Das várias revelações que têm surgido, há uma história publicada no início de Abril pelo Expresso que, pelo seu manifesto interesse, permitam-me que a transcreva. Então é assim: “Na madrugada de 26 de novembro de 1983, seis ladrões penetraram no armazém da Brink’s-Mat no aeroporto londrino de Heathrow. Os assaltantes amarraram os seguranças, regaram-nos com gasolina, acenderam um fósforo e ameaçaram-nos que iam largar fogo a menos que eles abrissem o cofre do armazém. Lá dentro, os assaltantes encontraram quase sete mil barras de ouro, diamantes e dinheiro. “Muito obrigado pela vossa ajuda. Tenham um bom Natal”, disse um dos meliantes à saída.
Os media britânicos chamaram ao golpe o “Crime do Século”. Grande parte do saque, incluindo o dinheiro proveniente do ouro que foi derretido e vendido, nunca foi recuperado. O destino do dinheiro tornou-se um mistério que continua a fascinar os estudiosos do submundo inglês.
Agora, documentos encontrados entre os ficheiros da Mossack Fonseca revelam que a empresa e o seu co-fundador Jürgen Mossack podem ter ajudado os autores do assalto a manter os despojos longe da vista das autoridades, ao protegerem uma empresa ligada a Gordon Parry, um negociante de Londres que lavou o dinheiro aos cérebros do assalto ao Brink’s-Mat.
Quinze meses depois do assalto, segundo os registos, a Mossack Fonseca criou no Panamá uma empresa de fachada chamada Feberion Inc. para Gordon Parry.

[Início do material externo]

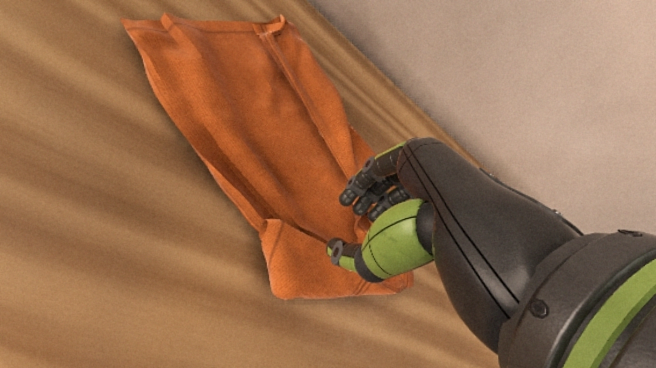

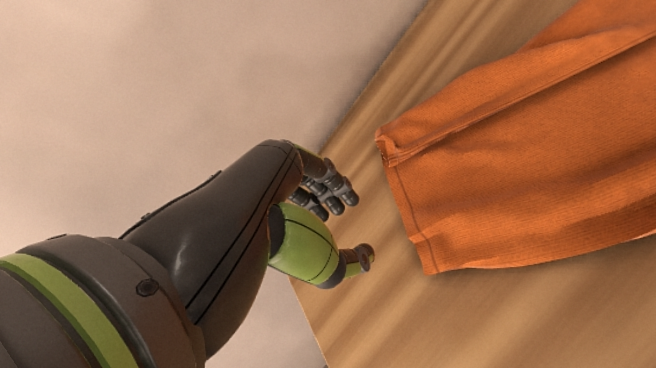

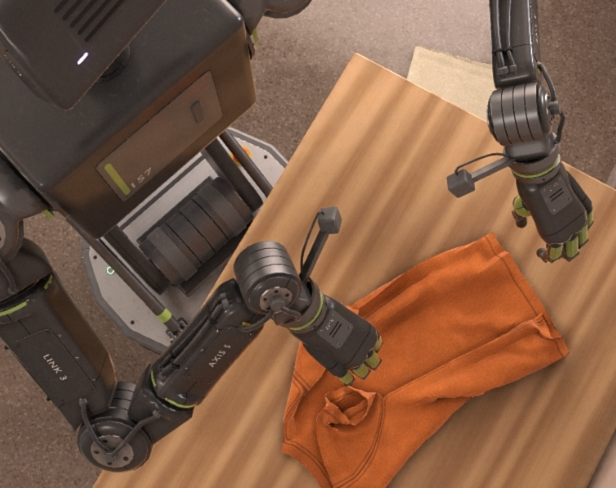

Jürgen Mossack era um dos três diretores “nomeados” da firma, um termo usado nesta indústria para os figurantes que controlam a companhia no papel, mas não têm de facto nenhum poder sobre as suas atividades.
Um memorando interno escrito por Mossack mostra que ele tinha conhecimento em 1986 que a empresa estava aparentemente envolvida na gestão de dinheiro do famoso roubo do Brink’s-Mat em Londres. A própria empresa não tinha sido utilizada ilegalmente, mas podia dar-se o caso de ter investido dinheiro através de contas bancárias e propriedades com origens ilegítimas.
Os registos da Mossack Fonseca de 1987 tornam claro que Parry estava por detrás da Feberion. Em vez de auxiliar as autoridades a terem acesso aos bens da Feberion, a sociedade de advogados deu passos no sentido de evitar que a polícia do Reino Unido tivesse acesso à empresa, de acordo com os documentos encontrados.
Depois de a polícia ter obtido os dois certificados (com as acções ao portador) que controlavam a propriedade da empresa, a Mossack Fonseca arranjou maneira de a Feberion emitir mais 98 novas ações, manobra que parece ter retirado efetivamente o controlo da Feberion das mãos dos investigadores, revelam os documentos.
Só em 1995 — três anos depois de Parry ter sido condenado a dez anos de prisão pelo seu papel no golpe do século — é que a Mossack Fonseca encerrou a sua relação de negócios com a Feberion”.
As ondas de choque deste gigantesco trabalho jornalístico ainda estão longe de ter terminado. Em Portugal, o Expresso tem conduzido este processo e revelado o nome de um conjunto de clientes da Mossak Fonseca. Recentemente, os responsáveis deste semanário noticiaram a existência de uma listagem de jornalistas envolvidos no denominado saco azul do BES. Os nomes, esses continuam em segredo, e segundo a direção deste jornal assim continuarão até ao final da investigação. Pessoalmente não poderia estar mais de acordo. Enlamear na praça pública o nome de alguém, antes mesmo de se atestar a veracidade das informações recolhidas, tem sido prática de muitos jornalistas no nosso país. Assim sendo, aquilo que sinceramente desejo é que o Expresso, bem como os restantes media, no futuro, sejam capazes de aplicar esta boa praxis jornalística, mesmo nos casos em que os envolvidos não sejam colegas de profissão.